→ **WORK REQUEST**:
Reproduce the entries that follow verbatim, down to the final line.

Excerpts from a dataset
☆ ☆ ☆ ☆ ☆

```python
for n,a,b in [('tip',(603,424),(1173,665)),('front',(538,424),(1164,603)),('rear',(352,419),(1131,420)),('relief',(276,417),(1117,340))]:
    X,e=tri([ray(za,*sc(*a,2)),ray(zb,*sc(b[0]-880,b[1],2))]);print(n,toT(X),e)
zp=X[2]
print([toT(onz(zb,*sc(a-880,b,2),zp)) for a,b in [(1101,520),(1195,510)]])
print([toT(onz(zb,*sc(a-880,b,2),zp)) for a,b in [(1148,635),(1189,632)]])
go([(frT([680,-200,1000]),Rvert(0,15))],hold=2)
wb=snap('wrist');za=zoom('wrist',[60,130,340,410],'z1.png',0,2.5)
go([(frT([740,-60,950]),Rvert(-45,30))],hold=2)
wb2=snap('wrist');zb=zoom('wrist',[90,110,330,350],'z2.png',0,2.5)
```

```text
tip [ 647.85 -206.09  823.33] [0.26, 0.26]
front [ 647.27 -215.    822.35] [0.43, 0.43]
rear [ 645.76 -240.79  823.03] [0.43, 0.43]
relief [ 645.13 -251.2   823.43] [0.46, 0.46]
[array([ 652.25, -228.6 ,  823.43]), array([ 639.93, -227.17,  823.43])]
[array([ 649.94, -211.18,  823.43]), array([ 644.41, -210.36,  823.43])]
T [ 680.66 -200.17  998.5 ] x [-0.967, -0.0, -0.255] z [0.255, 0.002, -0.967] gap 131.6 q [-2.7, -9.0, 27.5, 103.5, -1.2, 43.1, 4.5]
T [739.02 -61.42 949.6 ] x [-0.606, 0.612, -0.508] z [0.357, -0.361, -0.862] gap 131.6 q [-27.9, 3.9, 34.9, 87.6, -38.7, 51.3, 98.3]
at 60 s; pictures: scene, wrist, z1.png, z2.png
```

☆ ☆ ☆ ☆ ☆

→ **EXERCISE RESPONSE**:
```python
for n,a,b in [('tip',(603,424),(1173,665)),('front',(538,424),(1164,603)),('rear',(352,419),(1131,420)),('relief',(276,417),(1117,340))]:
    X,e=tri([ray(za,*sc(*a,2)),ray(zb,*sc(b[0]-880,b[1],2))]);print(n,toT(X),e)
zp=X[2]
print([toT(onz(zb,*sc(a-880,b,2),zp)) for a,b in [(1101,520),(1195,510)]])
print([toT(onz(zb,*sc(a-880,b,2),zp)) for a,b in [(1148,635),(1189,632)]])
go([(frT([680,-200,1000]),Rvert(0,15))],hold=2)
wb=snap('wrist');za=zoom('wrist',[60,130,340,410],'z1.png',0,2.5)
go([(frT([740,-60,950]),Rvert(-45,30))],hold=2)
wb2=snap('wrist');zb=zoom('wrist',[90,110,330,350],'z2.png',0,2.5)
```

```text
tip [ 647.85 -206.09  823.33] [0.26, 0.26]
front [ 647.27 -215.    822.35] [0.43, 0.43]
rear [ 645.76 -240.79  823.03] [0.43, 0.43]
relief [ 645.13 -251.2   823.43] [0.46, 0.46]
[array([ 652.25, -228.6 ,  823.43]), array([ 639.93, -227.17,  823.43])]
[array([ 649.94, -211.18,  823.43]), array([ 644.41, -210.36,  823.43])]
T [ 680.66 -200.17  998.5 ] x [-0.967, -0.0, -0.255] z [0.255, 0.002, -0.967] gap 131.6 q [-2.7, -9.0, 27.5, 103.5, -1.2, 43.1, 4.5]
T [739.02 -61.42 949.6 ] x [-0.606, 0.612, -0.508] z [0.357, -0.361, -0.862] gap 131.6 q [-27.9, 3.9, 34.9, 87.6, -38.7, 51.3, 98.3]
at 60 s; pictures: scene, wrist, z1.png, z2.png
```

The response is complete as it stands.